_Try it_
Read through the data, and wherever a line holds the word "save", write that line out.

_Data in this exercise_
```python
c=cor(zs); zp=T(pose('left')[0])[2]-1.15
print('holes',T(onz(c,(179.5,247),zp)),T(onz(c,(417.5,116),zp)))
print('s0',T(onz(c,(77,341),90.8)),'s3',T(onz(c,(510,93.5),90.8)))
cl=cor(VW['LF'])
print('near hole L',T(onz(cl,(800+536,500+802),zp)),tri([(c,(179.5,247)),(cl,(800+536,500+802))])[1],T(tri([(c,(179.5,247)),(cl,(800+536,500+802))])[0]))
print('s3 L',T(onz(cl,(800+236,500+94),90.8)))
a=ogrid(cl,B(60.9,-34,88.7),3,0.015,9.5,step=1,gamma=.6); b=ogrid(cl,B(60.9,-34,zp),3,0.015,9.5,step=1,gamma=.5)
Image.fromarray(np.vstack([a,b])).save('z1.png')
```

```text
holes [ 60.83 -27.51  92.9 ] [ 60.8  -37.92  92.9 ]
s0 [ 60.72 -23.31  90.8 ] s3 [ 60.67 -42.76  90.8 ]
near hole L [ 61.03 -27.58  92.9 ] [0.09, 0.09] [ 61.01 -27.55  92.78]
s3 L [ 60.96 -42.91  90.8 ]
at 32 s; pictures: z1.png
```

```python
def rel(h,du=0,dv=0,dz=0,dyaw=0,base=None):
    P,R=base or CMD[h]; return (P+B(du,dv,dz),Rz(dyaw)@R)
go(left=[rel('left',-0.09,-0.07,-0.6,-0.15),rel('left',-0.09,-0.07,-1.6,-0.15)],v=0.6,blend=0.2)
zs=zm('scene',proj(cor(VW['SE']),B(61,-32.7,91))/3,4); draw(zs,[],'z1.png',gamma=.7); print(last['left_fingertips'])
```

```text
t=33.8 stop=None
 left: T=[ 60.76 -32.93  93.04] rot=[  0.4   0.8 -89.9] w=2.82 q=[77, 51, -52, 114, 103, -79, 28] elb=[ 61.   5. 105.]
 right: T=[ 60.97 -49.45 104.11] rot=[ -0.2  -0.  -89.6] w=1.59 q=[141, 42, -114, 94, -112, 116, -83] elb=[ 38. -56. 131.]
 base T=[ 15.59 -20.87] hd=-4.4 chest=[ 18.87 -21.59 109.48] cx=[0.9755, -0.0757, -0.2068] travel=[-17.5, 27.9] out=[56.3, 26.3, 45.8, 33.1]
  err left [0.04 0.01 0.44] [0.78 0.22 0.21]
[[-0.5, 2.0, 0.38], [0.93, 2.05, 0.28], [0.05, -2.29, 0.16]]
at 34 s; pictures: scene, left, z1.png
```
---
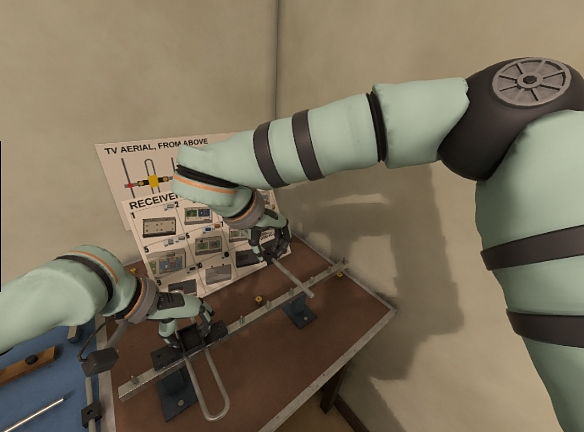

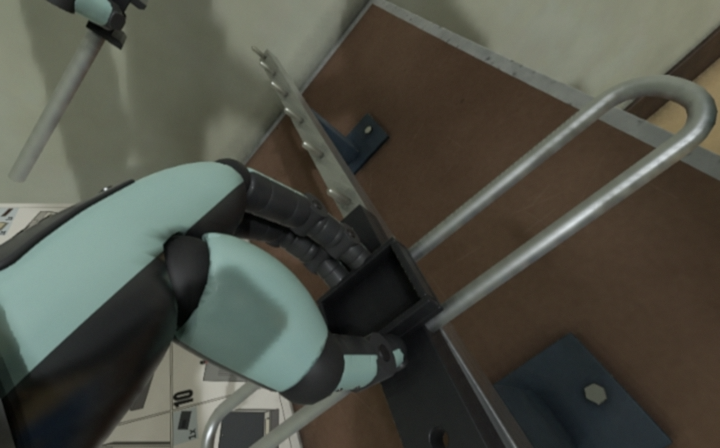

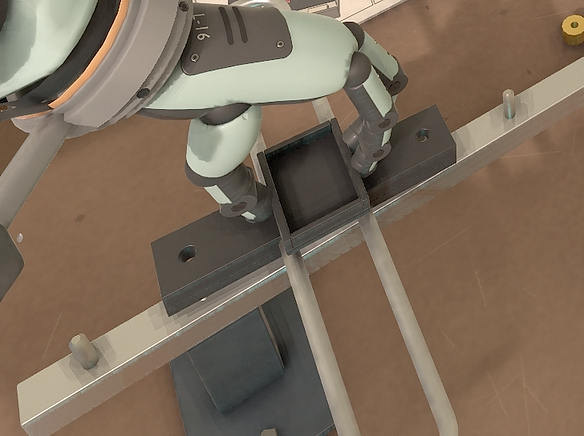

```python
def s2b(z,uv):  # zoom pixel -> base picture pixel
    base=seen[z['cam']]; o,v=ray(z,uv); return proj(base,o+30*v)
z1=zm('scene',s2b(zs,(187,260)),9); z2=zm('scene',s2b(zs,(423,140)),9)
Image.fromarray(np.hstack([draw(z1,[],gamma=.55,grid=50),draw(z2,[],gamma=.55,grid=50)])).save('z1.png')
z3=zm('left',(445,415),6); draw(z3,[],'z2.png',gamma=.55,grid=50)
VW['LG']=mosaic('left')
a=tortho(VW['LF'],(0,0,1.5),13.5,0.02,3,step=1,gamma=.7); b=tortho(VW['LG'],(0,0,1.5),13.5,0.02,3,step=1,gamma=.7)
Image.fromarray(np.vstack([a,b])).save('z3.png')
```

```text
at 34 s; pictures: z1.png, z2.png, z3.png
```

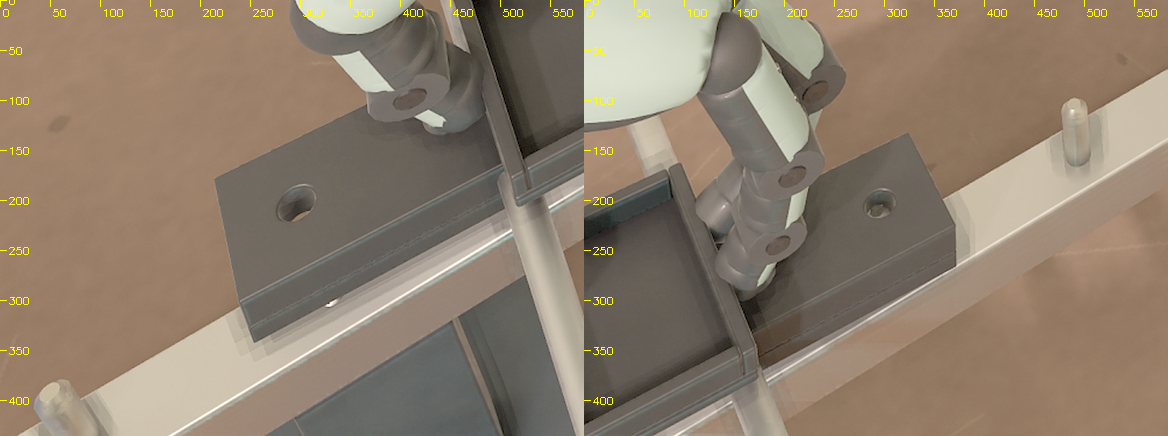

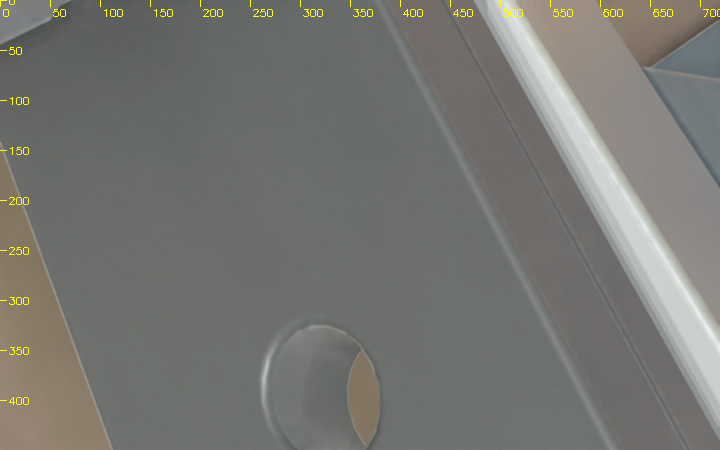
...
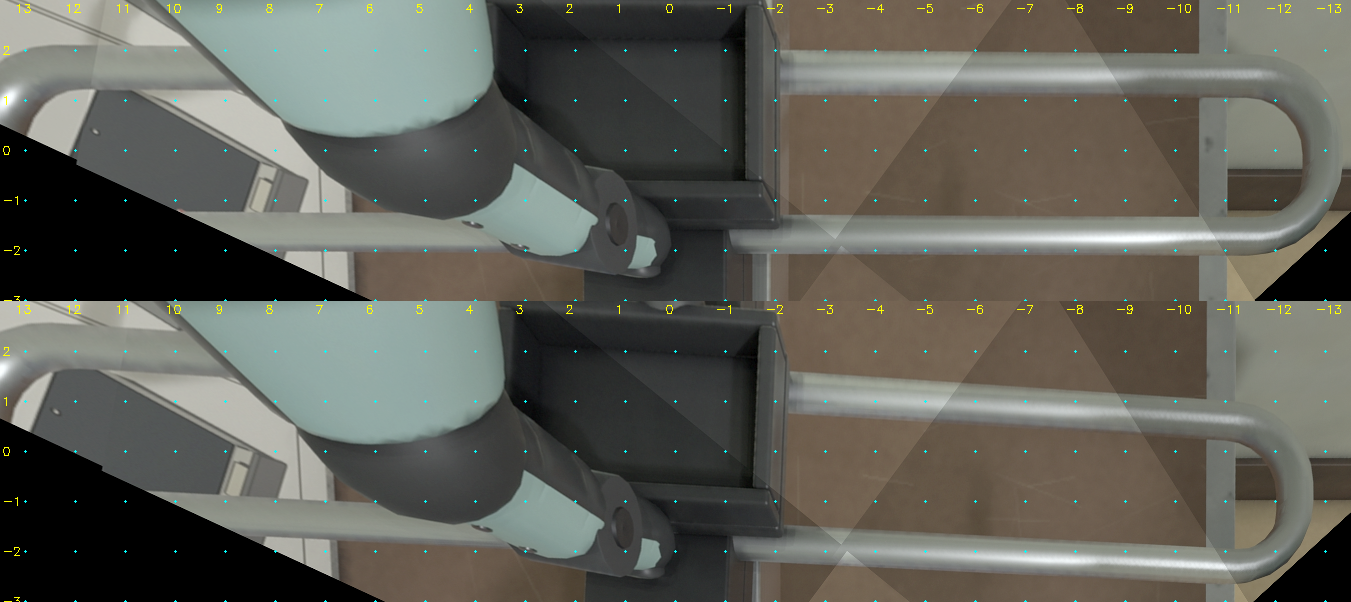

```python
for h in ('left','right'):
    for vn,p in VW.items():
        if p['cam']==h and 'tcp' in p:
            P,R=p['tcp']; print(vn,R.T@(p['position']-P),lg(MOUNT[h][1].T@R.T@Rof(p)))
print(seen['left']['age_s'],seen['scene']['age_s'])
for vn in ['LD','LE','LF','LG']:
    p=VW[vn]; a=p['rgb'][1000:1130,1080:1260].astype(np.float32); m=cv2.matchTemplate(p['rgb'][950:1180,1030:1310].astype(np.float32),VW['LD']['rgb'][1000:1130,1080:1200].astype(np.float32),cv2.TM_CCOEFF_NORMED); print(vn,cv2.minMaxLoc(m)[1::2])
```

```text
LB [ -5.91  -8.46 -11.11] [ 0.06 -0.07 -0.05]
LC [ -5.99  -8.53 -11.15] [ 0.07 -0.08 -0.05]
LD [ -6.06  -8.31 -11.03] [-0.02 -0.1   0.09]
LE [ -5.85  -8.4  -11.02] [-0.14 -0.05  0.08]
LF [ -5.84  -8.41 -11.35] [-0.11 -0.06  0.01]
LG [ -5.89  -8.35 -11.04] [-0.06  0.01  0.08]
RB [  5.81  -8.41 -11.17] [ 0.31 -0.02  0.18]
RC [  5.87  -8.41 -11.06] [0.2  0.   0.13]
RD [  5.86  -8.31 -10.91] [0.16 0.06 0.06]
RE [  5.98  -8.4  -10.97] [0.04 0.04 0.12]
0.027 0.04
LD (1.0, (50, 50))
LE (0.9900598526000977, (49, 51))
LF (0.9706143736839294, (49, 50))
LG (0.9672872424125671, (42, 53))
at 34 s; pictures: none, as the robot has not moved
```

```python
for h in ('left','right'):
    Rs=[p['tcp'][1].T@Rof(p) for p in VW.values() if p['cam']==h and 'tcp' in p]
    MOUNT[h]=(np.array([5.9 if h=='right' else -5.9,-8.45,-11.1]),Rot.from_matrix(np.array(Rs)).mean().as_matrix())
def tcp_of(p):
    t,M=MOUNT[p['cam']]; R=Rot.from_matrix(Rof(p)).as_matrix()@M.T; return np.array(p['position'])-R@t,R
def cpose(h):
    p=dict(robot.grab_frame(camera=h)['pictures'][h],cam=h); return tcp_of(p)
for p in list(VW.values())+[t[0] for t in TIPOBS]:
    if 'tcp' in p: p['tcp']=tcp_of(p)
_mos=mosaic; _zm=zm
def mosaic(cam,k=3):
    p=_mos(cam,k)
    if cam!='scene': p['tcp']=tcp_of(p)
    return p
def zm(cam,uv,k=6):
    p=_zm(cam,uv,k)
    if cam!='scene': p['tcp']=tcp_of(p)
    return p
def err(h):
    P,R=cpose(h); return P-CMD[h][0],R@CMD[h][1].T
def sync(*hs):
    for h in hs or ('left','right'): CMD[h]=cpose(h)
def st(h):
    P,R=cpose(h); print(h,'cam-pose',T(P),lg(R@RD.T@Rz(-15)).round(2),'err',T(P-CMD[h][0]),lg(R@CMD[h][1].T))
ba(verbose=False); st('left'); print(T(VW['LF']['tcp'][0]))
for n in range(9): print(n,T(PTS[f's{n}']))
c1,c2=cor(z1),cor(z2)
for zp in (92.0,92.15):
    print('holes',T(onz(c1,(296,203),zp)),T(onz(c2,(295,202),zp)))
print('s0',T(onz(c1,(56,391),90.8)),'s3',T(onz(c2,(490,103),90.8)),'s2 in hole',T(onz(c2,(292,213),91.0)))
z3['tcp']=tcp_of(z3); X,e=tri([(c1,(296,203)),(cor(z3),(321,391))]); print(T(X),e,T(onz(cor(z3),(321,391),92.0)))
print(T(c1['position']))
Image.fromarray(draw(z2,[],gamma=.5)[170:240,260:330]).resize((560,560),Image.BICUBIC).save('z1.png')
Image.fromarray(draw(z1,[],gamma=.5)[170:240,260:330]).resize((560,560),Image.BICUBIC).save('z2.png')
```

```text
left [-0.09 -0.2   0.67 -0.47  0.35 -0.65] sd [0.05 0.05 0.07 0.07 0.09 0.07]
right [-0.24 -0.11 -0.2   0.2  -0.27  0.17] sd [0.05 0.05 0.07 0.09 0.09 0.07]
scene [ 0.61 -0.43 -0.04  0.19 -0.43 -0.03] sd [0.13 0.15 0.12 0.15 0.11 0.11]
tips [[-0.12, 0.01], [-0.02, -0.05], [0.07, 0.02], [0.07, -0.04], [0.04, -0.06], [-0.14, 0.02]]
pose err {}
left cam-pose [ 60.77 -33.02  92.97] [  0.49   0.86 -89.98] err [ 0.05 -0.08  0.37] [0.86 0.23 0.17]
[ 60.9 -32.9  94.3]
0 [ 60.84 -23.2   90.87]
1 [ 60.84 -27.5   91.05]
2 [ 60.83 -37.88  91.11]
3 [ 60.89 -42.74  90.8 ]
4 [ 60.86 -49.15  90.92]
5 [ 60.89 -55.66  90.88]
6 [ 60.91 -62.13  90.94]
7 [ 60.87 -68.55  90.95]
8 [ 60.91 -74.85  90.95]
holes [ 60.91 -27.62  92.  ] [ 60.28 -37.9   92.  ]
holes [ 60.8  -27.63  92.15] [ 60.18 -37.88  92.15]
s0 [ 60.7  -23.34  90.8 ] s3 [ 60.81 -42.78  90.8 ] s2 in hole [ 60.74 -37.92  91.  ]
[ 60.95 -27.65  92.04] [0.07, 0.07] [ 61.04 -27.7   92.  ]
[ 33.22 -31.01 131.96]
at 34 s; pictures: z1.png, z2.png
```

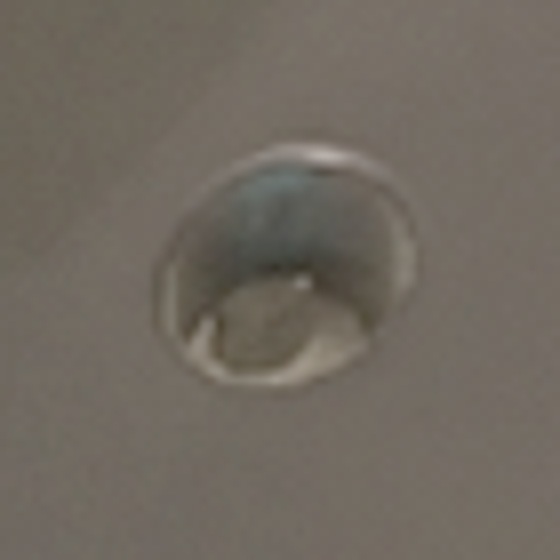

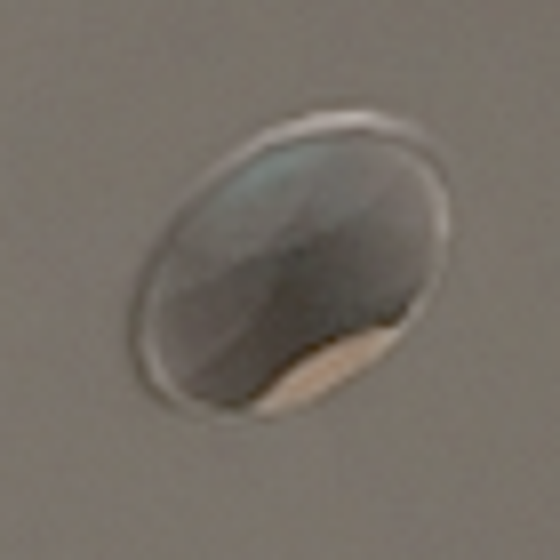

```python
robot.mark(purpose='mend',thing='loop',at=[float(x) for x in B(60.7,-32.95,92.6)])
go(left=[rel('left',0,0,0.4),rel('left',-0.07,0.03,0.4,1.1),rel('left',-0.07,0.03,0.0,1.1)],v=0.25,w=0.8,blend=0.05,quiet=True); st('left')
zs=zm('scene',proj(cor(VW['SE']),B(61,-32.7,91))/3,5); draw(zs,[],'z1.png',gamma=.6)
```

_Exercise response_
Image.fromarray(np.vstack([a,b])).save('z1.png')
Image.fromarray(np.hstack([draw(z1,[],gamma=.55,grid=50),draw(z2,[],gamma=.55,grid=50)])).save('z1.png')
Image.fromarray(np.vstack([a,b])).save('z3.png')
Image.fromarray(draw(z2,[],gamma=.5)[170:240,260:330]).resize((560,560),Image.BICUBIC).save('z1.png')
Image.fromarray(draw(z1,[],gamma=.5)[170:240,260:330]).resize((560,560),Image.BICUBIC).save('z2.png')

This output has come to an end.